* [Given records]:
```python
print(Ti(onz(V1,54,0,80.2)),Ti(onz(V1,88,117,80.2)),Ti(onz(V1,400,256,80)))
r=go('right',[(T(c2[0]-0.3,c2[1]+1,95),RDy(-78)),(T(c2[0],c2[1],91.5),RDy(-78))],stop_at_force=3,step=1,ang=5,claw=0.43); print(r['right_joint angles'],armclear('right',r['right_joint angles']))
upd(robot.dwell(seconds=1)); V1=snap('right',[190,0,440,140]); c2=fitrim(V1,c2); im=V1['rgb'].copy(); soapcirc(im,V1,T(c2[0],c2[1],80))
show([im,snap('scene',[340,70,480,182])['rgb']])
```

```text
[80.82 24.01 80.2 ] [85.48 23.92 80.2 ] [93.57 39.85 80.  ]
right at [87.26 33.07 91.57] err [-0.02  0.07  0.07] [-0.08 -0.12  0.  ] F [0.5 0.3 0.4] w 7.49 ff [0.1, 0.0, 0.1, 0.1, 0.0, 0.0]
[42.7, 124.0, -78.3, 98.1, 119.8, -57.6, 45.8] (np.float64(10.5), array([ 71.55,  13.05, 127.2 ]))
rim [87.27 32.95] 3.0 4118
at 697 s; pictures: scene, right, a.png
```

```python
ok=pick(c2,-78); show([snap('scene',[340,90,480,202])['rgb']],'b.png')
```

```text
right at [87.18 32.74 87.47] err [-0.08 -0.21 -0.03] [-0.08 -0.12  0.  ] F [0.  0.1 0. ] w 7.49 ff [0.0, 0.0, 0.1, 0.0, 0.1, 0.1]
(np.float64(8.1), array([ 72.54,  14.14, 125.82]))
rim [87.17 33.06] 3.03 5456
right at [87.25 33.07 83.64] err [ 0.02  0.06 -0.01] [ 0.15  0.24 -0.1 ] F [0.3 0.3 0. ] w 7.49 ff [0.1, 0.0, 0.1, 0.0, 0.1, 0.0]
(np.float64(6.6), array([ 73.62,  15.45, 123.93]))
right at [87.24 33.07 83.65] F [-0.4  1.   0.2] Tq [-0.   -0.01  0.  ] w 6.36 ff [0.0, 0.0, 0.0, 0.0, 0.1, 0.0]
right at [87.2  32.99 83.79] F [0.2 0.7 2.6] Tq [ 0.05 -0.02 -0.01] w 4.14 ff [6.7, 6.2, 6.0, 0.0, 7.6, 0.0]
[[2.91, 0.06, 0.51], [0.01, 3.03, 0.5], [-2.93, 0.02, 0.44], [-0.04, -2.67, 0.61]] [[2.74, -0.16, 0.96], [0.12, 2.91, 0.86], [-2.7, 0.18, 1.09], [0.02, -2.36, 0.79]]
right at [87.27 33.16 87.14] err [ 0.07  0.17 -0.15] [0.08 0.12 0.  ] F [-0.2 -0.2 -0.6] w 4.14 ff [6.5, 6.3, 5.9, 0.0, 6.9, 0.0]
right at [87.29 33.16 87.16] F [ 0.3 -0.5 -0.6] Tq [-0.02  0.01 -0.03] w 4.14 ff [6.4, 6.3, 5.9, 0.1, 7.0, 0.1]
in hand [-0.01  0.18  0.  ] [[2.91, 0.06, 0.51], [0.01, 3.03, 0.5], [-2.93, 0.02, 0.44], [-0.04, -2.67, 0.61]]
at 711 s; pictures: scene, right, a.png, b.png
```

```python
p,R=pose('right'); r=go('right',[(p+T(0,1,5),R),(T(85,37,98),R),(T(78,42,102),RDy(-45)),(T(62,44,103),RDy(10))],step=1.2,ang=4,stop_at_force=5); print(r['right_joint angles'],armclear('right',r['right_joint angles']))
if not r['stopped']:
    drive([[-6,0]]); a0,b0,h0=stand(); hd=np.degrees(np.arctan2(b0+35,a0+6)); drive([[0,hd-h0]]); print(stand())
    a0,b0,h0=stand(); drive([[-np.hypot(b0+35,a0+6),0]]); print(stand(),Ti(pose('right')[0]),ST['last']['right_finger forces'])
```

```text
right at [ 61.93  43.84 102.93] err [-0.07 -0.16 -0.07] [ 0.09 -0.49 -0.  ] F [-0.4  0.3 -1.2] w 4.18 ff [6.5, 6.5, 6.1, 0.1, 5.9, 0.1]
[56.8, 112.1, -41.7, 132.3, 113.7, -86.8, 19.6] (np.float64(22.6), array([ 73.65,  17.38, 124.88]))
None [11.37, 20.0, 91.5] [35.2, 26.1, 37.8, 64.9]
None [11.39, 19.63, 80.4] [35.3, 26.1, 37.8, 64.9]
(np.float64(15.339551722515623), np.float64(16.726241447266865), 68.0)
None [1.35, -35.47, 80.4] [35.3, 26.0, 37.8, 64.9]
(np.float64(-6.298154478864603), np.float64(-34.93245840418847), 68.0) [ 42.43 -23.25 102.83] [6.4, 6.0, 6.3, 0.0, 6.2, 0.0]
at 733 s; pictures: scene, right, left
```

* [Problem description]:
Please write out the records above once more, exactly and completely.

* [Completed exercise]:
```python
print(Ti(onz(V1,54,0,80.2)),Ti(onz(V1,88,117,80.2)),Ti(onz(V1,400,256,80)))
r=go('right',[(T(c2[0]-0.3,c2[1]+1,95),RDy(-78)),(T(c2[0],c2[1],91.5),RDy(-78))],stop_at_force=3,step=1,ang=5,claw=0.43); print(r['right_joint angles'],armclear('right',r['right_joint angles']))
upd(robot.dwell(seconds=1)); V1=snap('right',[190,0,440,140]); c2=fitrim(V1,c2); im=V1['rgb'].copy(); soapcirc(im,V1,T(c2[0],c2[1],80))
show([im,snap('scene',[340,70,480,182])['rgb']])
```

```text
[80.82 24.01 80.2 ] [85.48 23.92 80.2 ] [93.57 39.85 80.  ]
right at [87.26 33.07 91.57] err [-0.02  0.07  0.07] [-0.08 -0.12  0.  ] F [0.5 0.3 0.4] w 7.49 ff [0.1, 0.0, 0.1, 0.1, 0.0, 0.0]
[42.7, 124.0, -78.3, 98.1, 119.8, -57.6, 45.8] (np.float64(10.5), array([ 71.55,  13.05, 127.2 ]))
rim [87.27 32.95] 3.0 4118
at 697 s; pictures: scene, right, a.png
```

```python
ok=pick(c2,-78); show([snap('scene',[340,90,480,202])['rgb']],'b.png')
```

```text
right at [87.18 32.74 87.47] err [-0.08 -0.21 -0.03] [-0.08 -0.12  0.  ] F [0.  0.1 0. ] w 7.49 ff [0.0, 0.0, 0.1, 0.0, 0.1, 0.1]
(np.float64(8.1), array([ 72.54,  14.14, 125.82]))
rim [87.17 33.06] 3.03 5456
right at [87.25 33.07 83.64] err [ 0.02  0.06 -0.01] [ 0.15  0.24 -0.1 ] F [0.3 0.3 0. ] w 7.49 ff [0.1, 0.0, 0.1, 0.0, 0.1, 0.0]
(np.float64(6.6), array([ 73.62,  15.45, 123.93]))
right at [87.24 33.07 83.65] F [-0.4  1.   0.2] Tq [-0.   -0.01  0.  ] w 6.36 ff [0.0, 0.0, 0.0, 0.0, 0.1, 0.0]
right at [87.2  32.99 83.79] F [0.2 0.7 2.6] Tq [ 0.05 -0.02 -0.01] w 4.14 ff [6.7, 6.2, 6.0, 0.0, 7.6, 0.0]
[[2.91, 0.06, 0.51], [0.01, 3.03, 0.5], [-2.93, 0.02, 0.44], [-0.04, -2.67, 0.61]] [[2.74, -0.16, 0.96], [0.12, 2.91, 0.86], [-2.7, 0.18, 1.09], [0.02, -2.36, 0.79]]
right at [87.27 33.16 87.14] err [ 0.07  0.17 -0.15] [0.08 0.12 0.  ] F [-0.2 -0.2 -0.6] w 4.14 ff [6.5, 6.3, 5.9, 0.0, 6.9, 0.0]
right at [87.29 33.16 87.16] F [ 0.3 -0.5 -0.6] Tq [-0.02  0.01 -0.03] w 4.14 ff [6.4, 6.3, 5.9, 0.1, 7.0, 0.1]
in hand [-0.01  0.18  0.  ] [[2.91, 0.06, 0.51], [0.01, 3.03, 0.5], [-2.93, 0.02, 0.44], [-0.04, -2.67, 0.61]]
at 711 s; pictures: scene, right, a.png, b.png
```

```python
p,R=pose('right'); r=go('right',[(p+T(0,1,5),R),(T(85,37,98),R),(T(78,42,102),RDy(-45)),(T(62,44,103),RDy(10))],step=1.2,ang=4,stop_at_force=5); print(r['right_joint angles'],armclear('right',r['right_joint angles']))
if not r['stopped']:
    drive([[-6,0]]); a0,b0,h0=stand(); hd=np.degrees(np.arctan2(b0+35,a0+6)); drive([[0,hd-h0]]); print(stand())
    a0,b0,h0=stand(); drive([[-np.hypot(b0+35,a0+6),0]]); print(stand(),Ti(pose('right')[0]),ST['last']['right_finger forces'])
```

```text
right at [ 61.93  43.84 102.93] err [-0.07 -0.16 -0.07] [ 0.09 -0.49 -0.  ] F [-0.4  0.3 -1.2] w 4.18 ff [6.5, 6.5, 6.1, 0.1, 5.9, 0.1]
[56.8, 112.1, -41.7, 132.3, 113.7, -86.8, 19.6] (np.float64(22.6), array([ 73.65,  17.38, 124.88]))
None [11.37, 20.0, 91.5] [35.2, 26.1, 37.8, 64.9]
None [11.39, 19.63, 80.4] [35.3, 26.1, 37.8, 64.9]
(np.float64(15.339551722515623), np.float64(16.726241447266865), 68.0)
None [1.35, -35.47, 80.4] [35.3, 26.0, 37.8, 64.9]
(np.float64(-6.298154478864603), np.float64(-34.93245840418847), 68.0) [ 42.43 -23.25 102.83] [6.4, 6.0, 6.3, 0.0, 6.2, 0.0]
at 733 s; pictures: scene, right, left
```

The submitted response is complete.